The findings of this study, combined with those of others, may help us better to understand the familial seed bed from which transvestitism may flower. Beginning with birth order, one can speculate that those boys who are the first male child may be more at risk for the development of transvestic behavior than those lower down in the sibling hierarchy. Another contributing factor is likely a much closer relationship with the mother than with the father, a phenomenon identified in this and most other non-clinical studies where the quality of parental relationships has been measured. Yet another may be the existence of a parental pattern where the father is perceived as ranking higher than normal on the “feminine” characteristics of dependency and affiliation, as several researchers have found.

To this constellation may be added a strong, perhaps overwhelming attachment to a first son by certain mothers. Here the psycho-dynamic work of Robert Stoller on transsexualism and gender disorders is especially relevant. Young boys, in contrast to young girls, must struggle to separate from the early symbiosis with the mother to establish their gender identity. Identification as a male, as being of the opposite sex from the mother, requires individuation and separation from her. “Depending on how and at what pace a mother allows her son to separate, this phase of merging with her will leave residual effects that may be expressed as disturbances in masculinity (Presentations of Gender, 1986, p. 16).”

Stoller found that mothers of transsexuals became passionately involved with their sons, merging with them intensively – too intensively to allow for normal individuation. The core gender identity of the transsexual, developed in the first year of so of life, remains female. An “excessively close and gratifying mother-infant symbiosis, undisturbed by father’s presence, prevents a boy from adequately separating himself psychically from his mother’s female body and feminine behavior. The hypothesis predicts that the more intense these family dynamics, the more feminine the boy will be (Ibid. p. 25).”

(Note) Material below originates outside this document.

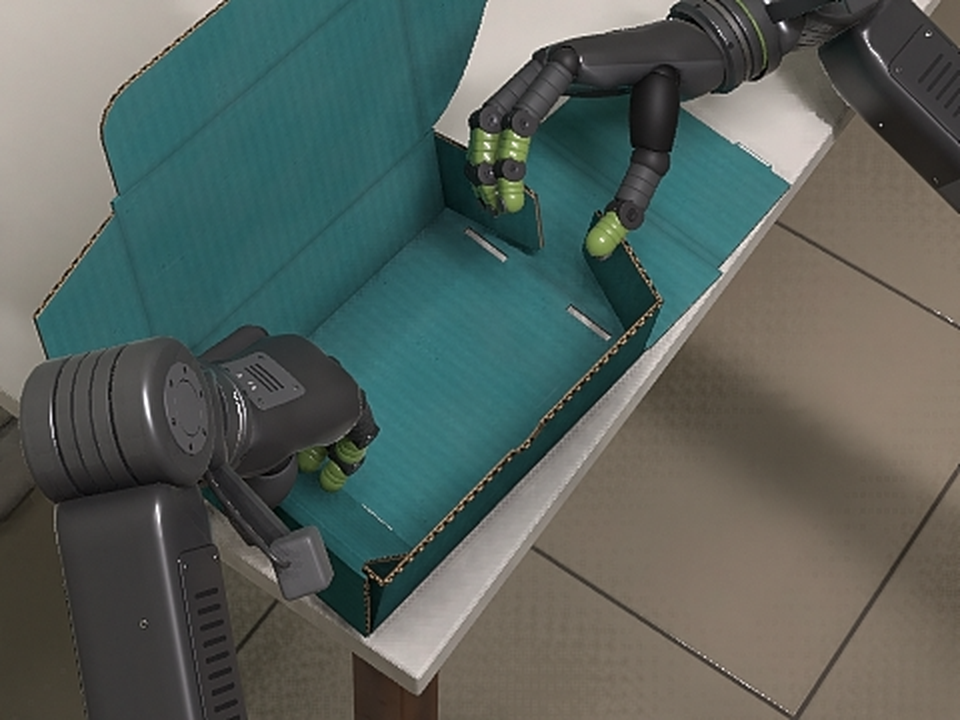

Though Stoller’s analysis is not without its critics, it suggests that transsexuals may represent the far end of a continuum of disturbances in the process of a boy’s normal gender development. Granted that a number of other factors, such as those outlined by Docter, likely guide the later stages of this development, perhaps nuclear transvestites, marginal transvestites, and transsexuals are not so much discrete syndromes but rather occupy clusters of behavior on a differentiated continuum from “normal” gender identity development at the one pole to transsexualism at the other. Support for this notion is suggested by the data. Note that the comparison group reported a more positive relationship with their mothers than any sub-group of the sample. Among the sample subjects, the relative strength of the (already rather remote) paternal role is not significantly associated with the members’ self identification, but the relative strength of the relationship with the mother is quite significant. As one moves from nuclear through marginal transvestites to the transsexuals, the mean rating of the relationship with the mother significantly decreases. One interpretation of this trend is that the subjects’ evaluations reflect increasing degrees of difficulty in their individuation from the mother. Such individuation is easiest for the comparison group, whose strong paternal relationships facilitate a less troubled individuation from maternal influences. Separation from the maternal image evidently becomes increasingly difficult for the nuclear and marginal transvestites and most problematic of all for the transsexuals.

Finally, it is possible that there may be a greater-than-average frequency of narcissistic personality disorder among these mothers. They drew their first sons into its vortex and made it difficult for them to individuate normally – especially when paternal influence was weak and remote. Where this pattern was coupled with a perturbed spousal relationship, the son may have been “triangled” into it in an attempt to assuage the resultant anxiety. This interpretation, at least, offers the prospect of integrating the findings of this study and several of the other non-clinical studies reviewed above with the insights of a psycho-dynamic approach.